Ending. That was what the strange feeling was. Not death. A sense of ending.
Next morning
The bottle’s label was yellow and nothing on it made sense to her but it was alcohol, what kind and what taste was of no relevance – the effect was the same in all languages. She replaced the cleaning fluids carefully and silently, and peeped back into the bedroom to make sure Timmy was still sleeping off his wedding. The air barely moved through his lungs, he was deep in the well.
She had been woken to drink. Her body clock knew this was the heart of the night when the sleeper is at depth. Some days she woke relieved she had not gone to bed drunk; some days she woke wanting a drink; every morning she woke to the thought of a drink one way or the other. The previous night had defeated the bottle; at the last second she had tacked away through the same mystery that sometimes drove her to it, switching and steering her in opposite directions. But sometime in the night, the message had changed and woken her.
In the garden she pulled her gown about her, catching the perfumes of unknown plants and trees, and letting herself blend into the place and the early dawn. A cadence of dying summer chilled her. Light began to settle on trees and the landscape took shape. Everything was still.
The bottle label looked as if it had been designed in the days when the Czar ignored the death he was sowing for his careless family. St George proudly strutted his stuff through a foliage of Cyrillic. She slipped into the trees, away from the house. Only a couple of sips, just to bring that ease, that relief, and she could cope with the mad farce she was in. Then a swim, a vigorous one, get the breathing going hard, get it out of the system. By the time she returned to bed, any trace of booze would be washed away in the salt tang of the sea.
The bottle would be secreted in the woods so it could be returned to during the day.
Mist limply lay on treetops. She felt the damp settle on her, the silence stand back in contempt, as her fingernail pushed under the seal on the bottle-cap and teased up the end. Something caught her eye in the bottom corners of the label. The patterns around the edges moved down to a simple shape in the corner, a long, elegant movement, like an ancient un-drawn bow or a long flower leaf curling to its tip, a classic shape but one
that disturbed her and at first she didn’t know why.

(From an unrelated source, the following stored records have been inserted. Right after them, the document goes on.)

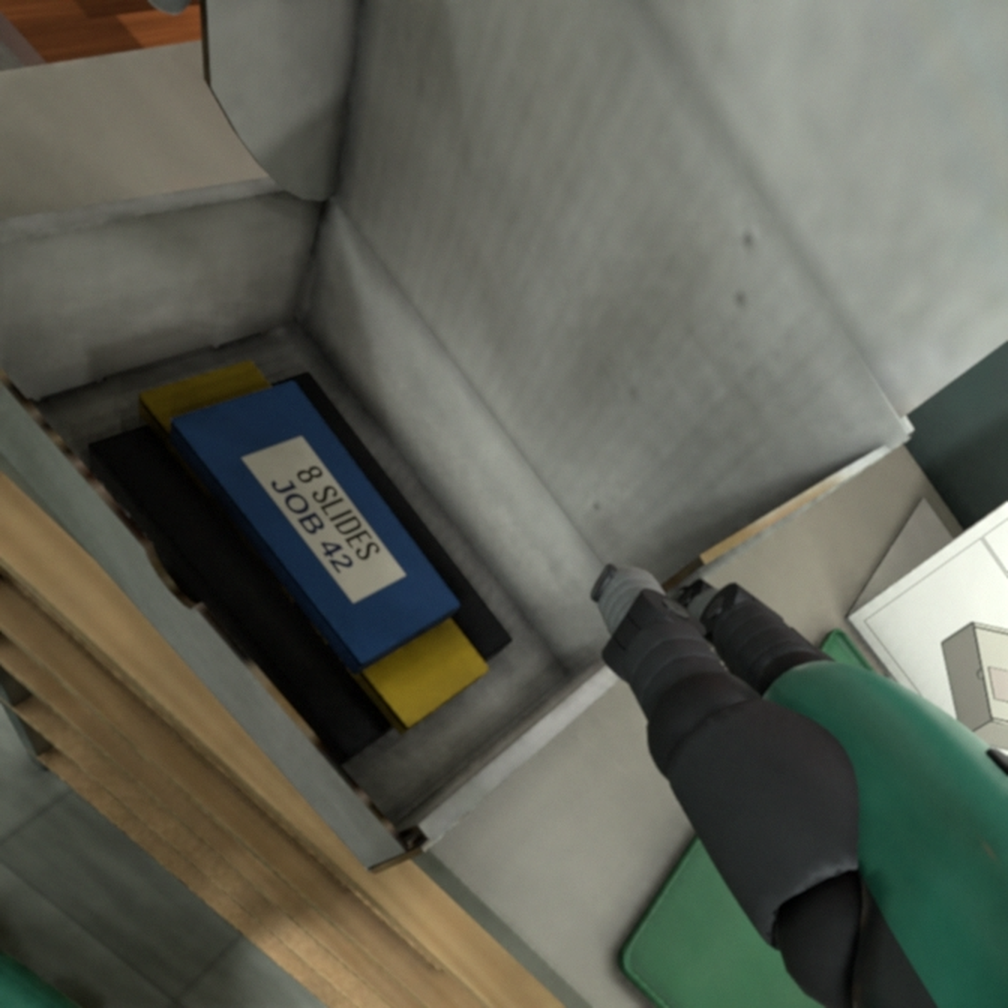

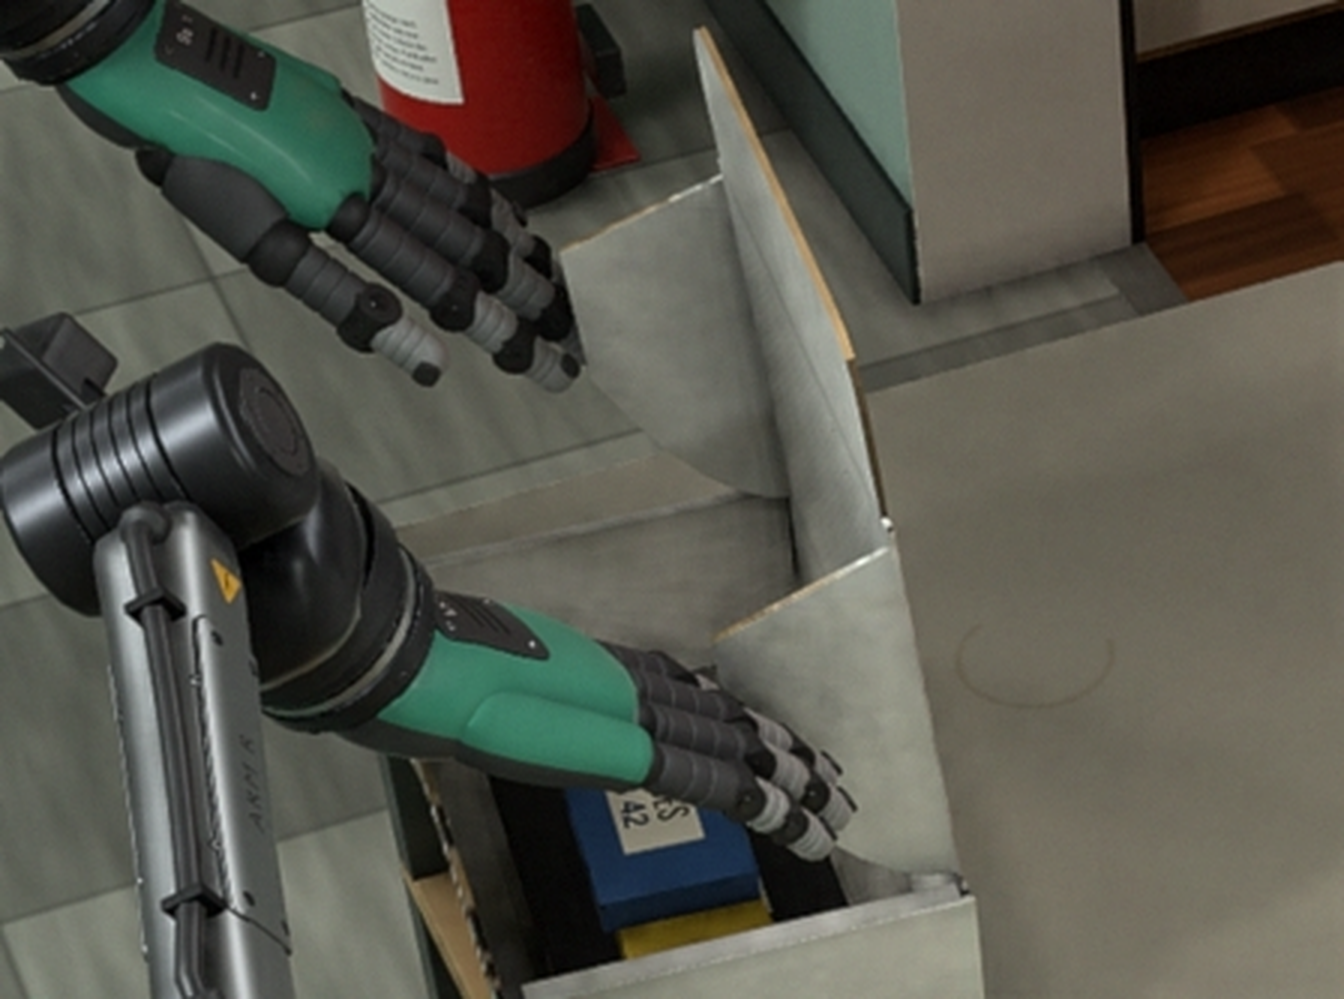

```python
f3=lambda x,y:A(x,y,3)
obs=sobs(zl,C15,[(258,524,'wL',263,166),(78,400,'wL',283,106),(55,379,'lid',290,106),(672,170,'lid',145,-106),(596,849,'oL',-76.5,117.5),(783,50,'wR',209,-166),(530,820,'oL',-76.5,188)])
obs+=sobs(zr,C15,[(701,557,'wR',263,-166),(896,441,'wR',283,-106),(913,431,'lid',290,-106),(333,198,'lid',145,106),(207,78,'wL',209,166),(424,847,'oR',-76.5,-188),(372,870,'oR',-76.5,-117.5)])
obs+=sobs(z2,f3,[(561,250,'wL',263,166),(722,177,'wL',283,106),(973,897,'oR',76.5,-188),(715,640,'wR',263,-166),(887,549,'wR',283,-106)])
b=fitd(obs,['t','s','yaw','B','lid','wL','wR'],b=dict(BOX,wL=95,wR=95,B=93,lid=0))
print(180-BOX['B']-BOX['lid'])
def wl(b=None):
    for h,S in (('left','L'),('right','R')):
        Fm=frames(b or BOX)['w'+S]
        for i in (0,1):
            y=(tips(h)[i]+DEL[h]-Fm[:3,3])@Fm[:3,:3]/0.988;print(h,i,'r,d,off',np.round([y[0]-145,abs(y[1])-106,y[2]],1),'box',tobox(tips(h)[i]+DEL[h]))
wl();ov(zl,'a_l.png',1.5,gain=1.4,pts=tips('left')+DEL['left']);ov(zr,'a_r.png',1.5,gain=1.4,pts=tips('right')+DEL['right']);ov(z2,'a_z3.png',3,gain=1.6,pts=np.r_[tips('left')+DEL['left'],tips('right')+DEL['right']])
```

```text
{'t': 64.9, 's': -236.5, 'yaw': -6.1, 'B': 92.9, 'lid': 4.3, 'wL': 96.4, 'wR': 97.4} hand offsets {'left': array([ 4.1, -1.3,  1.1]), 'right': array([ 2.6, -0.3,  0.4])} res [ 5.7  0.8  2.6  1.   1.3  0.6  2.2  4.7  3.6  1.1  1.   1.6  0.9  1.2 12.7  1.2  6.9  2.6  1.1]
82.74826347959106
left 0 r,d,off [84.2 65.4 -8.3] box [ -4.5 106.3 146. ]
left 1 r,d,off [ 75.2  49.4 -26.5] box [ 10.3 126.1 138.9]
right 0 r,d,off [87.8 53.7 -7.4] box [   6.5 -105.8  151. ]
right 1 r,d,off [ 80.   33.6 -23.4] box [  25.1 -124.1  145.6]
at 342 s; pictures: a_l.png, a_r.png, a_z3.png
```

Then it dawned on her that this was the subtle shape that recurred in Gia’s furniture, quietly moving through it like a motif, almost ghost like, sometimes more of a suggestion, but an unmistakeable presence. It was wound in the table in her father’s living room, in the altar in the church and the chest of drawers snug in her bedroom in Santa Monica. Perhaps it was a classic Georgian motif; she had no idea, and strained to remember if she had ever been aware of it in Tbilisi.
Gia seemed everywhere and nowhere. Perhaps she was reading too much into it, but she had sensed him in the background, underscoring the warmth of the locals with grief and shock. They talked freely about him, like old people who volunteer details of their operation or medical problem unasked, and in their descriptions he embraced everything from village wide boy to sensitive artist. But they all laughed around his Casanova complex, as one charming old lady had put it.
Lucy looked round at her father’s house through the wood. Gia had been in there many times, had eaten, argued with Max, no doubt, perhaps even had a sip of this kind of liquor. Or removed it to stop Max getting drunk again. Lives come and go and leave no mark but in the imagination of the survivors; the dead are handed on like puzzles. She felt his eyes on her, watching an alcoholic in a wood before anyone woke, with a bottle in her hand.
She had been plagued by a sense of loss all her life which she could hang on the peg of her father’s departure, but she knew Gia was like that too; she could recognise it in others instantly, that inexhaustible capacity to feel absence, that nothing is quite enough, that you’ve come in the wrong door. In some loopy way he had probably died for it. His furniture was the best of him; the perfection that he lacked. He carried the gift around in him like a benign virus. All the mess was gone now; what was left was the gift.